I'm reading a cool book called The Exploration of Space by Arther C Clarke. In the book, on the topic of navigation within the solar system he says:
By means of a sextant, or whatever its equivalent device may be in astronautics, the navigator first measures the angle A between the Sun and the Earth. He knows, from the almanac, the position of the Earth, and hence the line Sun-Earth is fixed. Next he measures the angle B between Venus and the Sun - and since the line Sun-Venus is also known, simple geometry fixes the spaceship's position at X.
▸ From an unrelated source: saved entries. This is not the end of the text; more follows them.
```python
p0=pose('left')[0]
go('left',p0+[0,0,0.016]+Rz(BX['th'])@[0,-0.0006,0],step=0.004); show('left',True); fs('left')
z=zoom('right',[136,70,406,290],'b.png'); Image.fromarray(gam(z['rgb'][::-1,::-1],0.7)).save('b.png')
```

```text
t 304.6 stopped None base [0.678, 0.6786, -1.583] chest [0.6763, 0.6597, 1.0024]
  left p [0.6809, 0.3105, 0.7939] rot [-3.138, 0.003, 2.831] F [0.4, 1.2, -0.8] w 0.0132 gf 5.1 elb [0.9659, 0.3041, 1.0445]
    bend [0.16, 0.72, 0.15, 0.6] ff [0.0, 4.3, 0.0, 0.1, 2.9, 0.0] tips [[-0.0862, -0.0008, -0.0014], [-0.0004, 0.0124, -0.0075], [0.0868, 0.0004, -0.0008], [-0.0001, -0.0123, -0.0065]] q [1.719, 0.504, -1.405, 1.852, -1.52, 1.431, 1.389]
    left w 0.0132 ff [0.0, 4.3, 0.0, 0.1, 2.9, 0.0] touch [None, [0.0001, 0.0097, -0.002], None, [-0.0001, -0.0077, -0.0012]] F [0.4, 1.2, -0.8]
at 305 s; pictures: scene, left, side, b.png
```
My understanding of trigonometry is at barely-remembered-schoolboy-from-15-years-ago level...but I basically think that 'aint right, right? We're basically making 2 triangles; Earth - Sun - Ship and Venus - Sun - Ship. For both of those triangles we know one side (Planet - Sun) and one angle (from the ship, between the Planet and the Sun). The closest I can get to solving is to divide the two triangles again into 2 right angles, which lets you solve all the angles for 2 of those right angled triangles, but not any of the sides for the triangles you have the angles for.
So, is this a solvable problem, or is Clarke mistaken? If it's solvable; how?
n.b. Annoyingly, it's difficult to google for information on this specific topic because NASA in their wisdom have named their newest navigation project SEXTANT. This is a backronym that I don't recall, but essentially replicates the effects of the GPS network using doppler and an almanac of the signals emitted by pulsars.
Given two points $A$ and $B$, and the unoriented angle $\angle ACB$, the set of all possible locations of $C$ is the union of two circular arcs from $A$ to $B$, each with central angle equal to $2(\pi - \angle ACB)$.
So if you assume Sun ($S$), Earth ($E$), Venus ($V$) and you ($Y$) are coplanar, and you know the (distinct) positions of $S$ and $E$ and $V$ and the angles $\angle SYE$ and $\angle SYV$, then the set of possible positions for $Y$ is the (finite) intersection of two unions of two arcs. Of the finite remaining possibilities you can probably decide which is which and where you are by approximating the distance to the Sun by solar intensity or something, or simply by knowing roughly where you should be according to your flight plan.
In a 3-dimensional system, two measurements are not enough to constrain three degrees of freedom (each measurement constrains you to a spindle torus surface, and intersecting two of those still yields an entire curve of possible locations), but you can deal with that remaining degree of freedom by also measuring the angle $\angle EYV$ and intersecting three spindle tori instead of two.
Note that this measurement can still degenerate in certain situations, for example when you, Earth, Sun and Venus lie on a common circle. In that case you'll need to employ another planet, or the background stars, or start measuring distances.
Edit:
In the planar case, there can be up to four distinct points in the solar system where you can measure the same two unoriented angles $\angle SYE$ and $\angle SYV$. You can orient the angles you measure by looking at the background stars to figure out ecliptic north.